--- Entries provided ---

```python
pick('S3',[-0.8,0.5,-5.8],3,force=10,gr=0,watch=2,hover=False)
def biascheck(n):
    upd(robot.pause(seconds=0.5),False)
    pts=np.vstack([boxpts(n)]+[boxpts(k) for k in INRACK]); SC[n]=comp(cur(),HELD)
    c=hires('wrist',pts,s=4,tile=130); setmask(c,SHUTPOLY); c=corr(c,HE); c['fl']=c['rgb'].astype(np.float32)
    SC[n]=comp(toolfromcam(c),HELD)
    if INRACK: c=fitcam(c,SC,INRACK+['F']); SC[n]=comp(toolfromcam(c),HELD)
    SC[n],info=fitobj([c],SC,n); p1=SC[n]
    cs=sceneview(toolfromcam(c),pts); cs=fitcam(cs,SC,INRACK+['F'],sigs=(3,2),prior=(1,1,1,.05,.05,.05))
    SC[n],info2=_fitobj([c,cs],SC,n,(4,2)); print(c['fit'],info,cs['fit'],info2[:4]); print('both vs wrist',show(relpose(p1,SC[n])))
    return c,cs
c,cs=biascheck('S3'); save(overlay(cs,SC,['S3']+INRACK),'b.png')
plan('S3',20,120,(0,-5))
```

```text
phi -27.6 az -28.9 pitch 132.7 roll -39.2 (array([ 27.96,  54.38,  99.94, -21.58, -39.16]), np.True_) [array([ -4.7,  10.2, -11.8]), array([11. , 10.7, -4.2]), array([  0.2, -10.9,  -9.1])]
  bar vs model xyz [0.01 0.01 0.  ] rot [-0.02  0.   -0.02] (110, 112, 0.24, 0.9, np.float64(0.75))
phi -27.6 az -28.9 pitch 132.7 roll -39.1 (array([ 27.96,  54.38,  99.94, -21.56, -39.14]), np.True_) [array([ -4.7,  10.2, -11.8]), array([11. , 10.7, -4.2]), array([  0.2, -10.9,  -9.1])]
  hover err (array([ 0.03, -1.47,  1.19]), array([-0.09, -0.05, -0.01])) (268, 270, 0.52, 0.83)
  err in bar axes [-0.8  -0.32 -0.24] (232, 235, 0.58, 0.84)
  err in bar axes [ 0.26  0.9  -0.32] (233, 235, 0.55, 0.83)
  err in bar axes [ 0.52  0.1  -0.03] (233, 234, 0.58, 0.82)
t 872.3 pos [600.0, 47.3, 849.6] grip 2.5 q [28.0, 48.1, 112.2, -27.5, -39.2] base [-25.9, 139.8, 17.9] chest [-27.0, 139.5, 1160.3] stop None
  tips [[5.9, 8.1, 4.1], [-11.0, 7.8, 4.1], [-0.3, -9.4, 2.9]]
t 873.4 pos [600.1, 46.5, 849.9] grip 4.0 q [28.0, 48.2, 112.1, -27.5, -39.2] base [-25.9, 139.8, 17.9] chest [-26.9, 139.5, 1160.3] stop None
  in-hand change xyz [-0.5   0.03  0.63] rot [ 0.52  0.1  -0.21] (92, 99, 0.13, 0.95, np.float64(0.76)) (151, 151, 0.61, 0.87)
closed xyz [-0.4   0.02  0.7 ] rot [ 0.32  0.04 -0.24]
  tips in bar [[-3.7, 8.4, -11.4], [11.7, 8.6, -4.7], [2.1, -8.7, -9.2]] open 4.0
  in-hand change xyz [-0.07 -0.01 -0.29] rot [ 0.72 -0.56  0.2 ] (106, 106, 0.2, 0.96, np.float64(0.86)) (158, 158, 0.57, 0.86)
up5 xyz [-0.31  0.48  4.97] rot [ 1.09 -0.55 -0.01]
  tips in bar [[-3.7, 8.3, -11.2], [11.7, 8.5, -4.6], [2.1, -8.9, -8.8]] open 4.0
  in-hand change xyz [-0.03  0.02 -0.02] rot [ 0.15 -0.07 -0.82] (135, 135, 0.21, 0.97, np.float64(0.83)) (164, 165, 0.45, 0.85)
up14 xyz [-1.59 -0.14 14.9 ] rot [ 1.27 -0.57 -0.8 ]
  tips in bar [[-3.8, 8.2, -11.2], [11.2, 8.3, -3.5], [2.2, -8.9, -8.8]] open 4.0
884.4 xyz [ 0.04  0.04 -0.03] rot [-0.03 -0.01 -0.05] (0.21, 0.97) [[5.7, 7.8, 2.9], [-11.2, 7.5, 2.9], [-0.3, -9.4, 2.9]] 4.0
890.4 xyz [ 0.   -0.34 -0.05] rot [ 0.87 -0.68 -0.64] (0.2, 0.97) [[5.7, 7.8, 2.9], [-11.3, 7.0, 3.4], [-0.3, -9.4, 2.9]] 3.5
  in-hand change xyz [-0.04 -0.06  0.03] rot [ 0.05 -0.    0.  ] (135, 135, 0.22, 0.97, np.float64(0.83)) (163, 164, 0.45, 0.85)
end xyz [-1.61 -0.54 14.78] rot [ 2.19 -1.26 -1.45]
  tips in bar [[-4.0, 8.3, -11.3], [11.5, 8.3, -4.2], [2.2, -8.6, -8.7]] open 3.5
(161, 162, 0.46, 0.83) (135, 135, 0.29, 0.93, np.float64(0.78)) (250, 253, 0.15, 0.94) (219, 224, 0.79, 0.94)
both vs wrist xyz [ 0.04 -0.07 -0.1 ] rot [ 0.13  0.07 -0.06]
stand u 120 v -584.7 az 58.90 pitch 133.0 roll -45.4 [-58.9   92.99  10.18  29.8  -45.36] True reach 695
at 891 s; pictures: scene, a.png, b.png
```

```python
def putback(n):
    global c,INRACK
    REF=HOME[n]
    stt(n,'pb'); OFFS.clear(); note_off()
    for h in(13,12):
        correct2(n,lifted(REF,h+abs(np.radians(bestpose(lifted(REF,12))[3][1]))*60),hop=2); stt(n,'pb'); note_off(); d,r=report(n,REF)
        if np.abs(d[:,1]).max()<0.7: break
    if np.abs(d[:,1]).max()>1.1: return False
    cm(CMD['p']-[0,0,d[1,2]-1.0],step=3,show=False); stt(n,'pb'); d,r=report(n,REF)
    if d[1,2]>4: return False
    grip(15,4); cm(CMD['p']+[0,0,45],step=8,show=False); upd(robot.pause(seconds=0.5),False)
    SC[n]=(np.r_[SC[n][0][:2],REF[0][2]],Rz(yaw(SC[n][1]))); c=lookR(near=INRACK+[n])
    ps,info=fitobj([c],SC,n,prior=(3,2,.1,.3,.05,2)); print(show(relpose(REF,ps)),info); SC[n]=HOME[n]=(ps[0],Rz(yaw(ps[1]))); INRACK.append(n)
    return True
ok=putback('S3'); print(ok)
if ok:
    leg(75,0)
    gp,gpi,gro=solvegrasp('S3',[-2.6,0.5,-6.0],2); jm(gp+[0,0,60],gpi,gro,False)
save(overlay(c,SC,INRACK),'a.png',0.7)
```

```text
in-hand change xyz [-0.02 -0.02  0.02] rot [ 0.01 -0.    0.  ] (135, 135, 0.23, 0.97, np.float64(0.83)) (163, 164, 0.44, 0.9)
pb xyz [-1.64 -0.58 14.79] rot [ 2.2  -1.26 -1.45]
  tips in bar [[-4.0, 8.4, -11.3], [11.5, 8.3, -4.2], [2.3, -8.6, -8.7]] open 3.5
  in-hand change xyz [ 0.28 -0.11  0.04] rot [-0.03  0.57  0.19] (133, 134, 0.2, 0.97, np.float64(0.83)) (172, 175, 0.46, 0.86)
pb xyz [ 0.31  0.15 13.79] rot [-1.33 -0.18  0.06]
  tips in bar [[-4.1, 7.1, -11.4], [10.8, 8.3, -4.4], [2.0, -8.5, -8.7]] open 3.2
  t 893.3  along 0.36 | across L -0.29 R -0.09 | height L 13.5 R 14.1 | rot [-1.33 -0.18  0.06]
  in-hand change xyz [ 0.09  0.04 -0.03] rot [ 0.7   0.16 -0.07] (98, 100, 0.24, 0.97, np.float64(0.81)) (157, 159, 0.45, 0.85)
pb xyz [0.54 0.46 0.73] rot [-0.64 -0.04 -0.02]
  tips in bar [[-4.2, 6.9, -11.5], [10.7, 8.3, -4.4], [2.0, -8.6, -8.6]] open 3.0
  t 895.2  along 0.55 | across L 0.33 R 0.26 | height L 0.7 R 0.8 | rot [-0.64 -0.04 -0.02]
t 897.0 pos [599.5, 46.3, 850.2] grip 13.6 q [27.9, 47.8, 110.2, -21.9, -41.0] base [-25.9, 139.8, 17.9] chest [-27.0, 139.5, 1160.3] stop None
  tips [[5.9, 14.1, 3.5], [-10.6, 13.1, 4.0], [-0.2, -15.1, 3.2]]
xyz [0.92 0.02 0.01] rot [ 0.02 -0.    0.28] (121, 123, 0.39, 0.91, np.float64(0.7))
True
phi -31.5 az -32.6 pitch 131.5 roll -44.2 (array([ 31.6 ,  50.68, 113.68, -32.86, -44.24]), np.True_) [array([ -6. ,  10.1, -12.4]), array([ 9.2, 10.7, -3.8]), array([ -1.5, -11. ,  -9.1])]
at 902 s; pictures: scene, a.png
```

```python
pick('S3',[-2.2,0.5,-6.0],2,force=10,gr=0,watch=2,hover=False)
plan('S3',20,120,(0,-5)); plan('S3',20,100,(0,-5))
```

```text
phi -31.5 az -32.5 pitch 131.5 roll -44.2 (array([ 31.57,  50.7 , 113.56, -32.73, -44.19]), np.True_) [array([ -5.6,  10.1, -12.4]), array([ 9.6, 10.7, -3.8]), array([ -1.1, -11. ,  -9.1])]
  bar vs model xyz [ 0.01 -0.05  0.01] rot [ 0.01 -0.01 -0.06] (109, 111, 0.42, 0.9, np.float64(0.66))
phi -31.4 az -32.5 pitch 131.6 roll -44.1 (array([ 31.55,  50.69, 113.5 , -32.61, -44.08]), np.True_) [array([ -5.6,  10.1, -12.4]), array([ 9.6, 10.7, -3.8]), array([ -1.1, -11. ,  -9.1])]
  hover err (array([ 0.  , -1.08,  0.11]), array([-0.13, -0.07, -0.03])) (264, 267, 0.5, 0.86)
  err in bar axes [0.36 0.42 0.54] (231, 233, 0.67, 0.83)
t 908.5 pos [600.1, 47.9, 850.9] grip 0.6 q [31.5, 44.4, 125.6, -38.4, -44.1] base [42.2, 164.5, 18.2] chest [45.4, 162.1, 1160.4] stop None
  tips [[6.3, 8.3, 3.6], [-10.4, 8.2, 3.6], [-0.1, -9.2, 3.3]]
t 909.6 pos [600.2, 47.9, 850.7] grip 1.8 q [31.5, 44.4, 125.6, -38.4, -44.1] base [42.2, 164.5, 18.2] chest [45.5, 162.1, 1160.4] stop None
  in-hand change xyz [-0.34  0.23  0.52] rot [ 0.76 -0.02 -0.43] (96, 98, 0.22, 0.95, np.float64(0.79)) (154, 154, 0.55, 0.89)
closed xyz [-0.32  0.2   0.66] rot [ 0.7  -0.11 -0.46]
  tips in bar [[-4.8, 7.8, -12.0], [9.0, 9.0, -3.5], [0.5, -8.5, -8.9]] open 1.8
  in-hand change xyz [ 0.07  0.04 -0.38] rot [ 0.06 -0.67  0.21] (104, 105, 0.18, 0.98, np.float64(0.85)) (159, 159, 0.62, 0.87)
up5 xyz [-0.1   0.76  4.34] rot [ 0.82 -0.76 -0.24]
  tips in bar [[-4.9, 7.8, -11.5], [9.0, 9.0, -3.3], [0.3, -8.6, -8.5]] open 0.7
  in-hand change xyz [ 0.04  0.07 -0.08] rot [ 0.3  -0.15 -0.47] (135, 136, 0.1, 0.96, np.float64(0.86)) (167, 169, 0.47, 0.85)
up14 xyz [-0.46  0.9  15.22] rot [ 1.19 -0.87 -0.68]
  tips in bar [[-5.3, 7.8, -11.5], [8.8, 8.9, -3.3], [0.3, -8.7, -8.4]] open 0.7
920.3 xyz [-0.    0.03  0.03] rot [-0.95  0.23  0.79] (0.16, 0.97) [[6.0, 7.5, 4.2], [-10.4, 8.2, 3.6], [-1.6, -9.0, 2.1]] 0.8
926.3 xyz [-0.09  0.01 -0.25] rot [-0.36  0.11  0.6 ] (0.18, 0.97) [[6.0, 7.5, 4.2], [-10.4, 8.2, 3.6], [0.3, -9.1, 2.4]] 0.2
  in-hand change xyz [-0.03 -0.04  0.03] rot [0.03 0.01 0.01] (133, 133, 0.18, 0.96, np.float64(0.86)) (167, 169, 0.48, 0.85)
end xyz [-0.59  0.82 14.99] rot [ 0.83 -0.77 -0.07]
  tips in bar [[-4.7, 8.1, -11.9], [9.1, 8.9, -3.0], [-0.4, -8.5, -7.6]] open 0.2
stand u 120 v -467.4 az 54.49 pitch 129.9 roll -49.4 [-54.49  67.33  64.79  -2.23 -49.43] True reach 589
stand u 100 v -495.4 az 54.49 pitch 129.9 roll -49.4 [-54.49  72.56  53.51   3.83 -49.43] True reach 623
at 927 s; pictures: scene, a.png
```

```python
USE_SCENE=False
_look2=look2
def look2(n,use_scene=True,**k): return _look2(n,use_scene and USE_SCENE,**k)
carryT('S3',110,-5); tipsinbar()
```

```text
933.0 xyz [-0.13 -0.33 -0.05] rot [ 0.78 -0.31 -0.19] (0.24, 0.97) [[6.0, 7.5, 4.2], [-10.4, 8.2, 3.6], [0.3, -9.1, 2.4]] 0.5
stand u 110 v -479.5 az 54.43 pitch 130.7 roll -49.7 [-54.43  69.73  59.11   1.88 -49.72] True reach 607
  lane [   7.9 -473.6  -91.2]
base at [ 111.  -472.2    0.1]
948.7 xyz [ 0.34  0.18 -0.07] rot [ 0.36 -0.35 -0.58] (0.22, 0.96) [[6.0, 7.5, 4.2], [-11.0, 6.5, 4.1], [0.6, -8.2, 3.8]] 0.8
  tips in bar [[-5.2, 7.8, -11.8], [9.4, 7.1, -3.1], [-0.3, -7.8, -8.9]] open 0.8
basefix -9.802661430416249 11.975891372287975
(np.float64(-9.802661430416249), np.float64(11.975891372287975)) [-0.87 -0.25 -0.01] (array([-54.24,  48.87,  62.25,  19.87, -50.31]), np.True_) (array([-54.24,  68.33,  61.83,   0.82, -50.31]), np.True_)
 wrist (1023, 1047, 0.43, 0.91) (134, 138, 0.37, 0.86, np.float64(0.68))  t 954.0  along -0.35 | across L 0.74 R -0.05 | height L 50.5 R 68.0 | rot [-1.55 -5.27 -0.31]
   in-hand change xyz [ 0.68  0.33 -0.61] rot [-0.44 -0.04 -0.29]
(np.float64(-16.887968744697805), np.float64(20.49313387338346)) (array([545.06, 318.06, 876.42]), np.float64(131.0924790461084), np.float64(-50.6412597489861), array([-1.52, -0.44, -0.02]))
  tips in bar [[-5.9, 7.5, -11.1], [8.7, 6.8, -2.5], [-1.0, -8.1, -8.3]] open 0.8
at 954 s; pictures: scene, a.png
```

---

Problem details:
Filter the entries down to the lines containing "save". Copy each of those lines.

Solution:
c,cs=biascheck('S3'); save(overlay(cs,SC,['S3']+INRACK),'b.png')
save(overlay(c,SC,INRACK),'a.png',0.7)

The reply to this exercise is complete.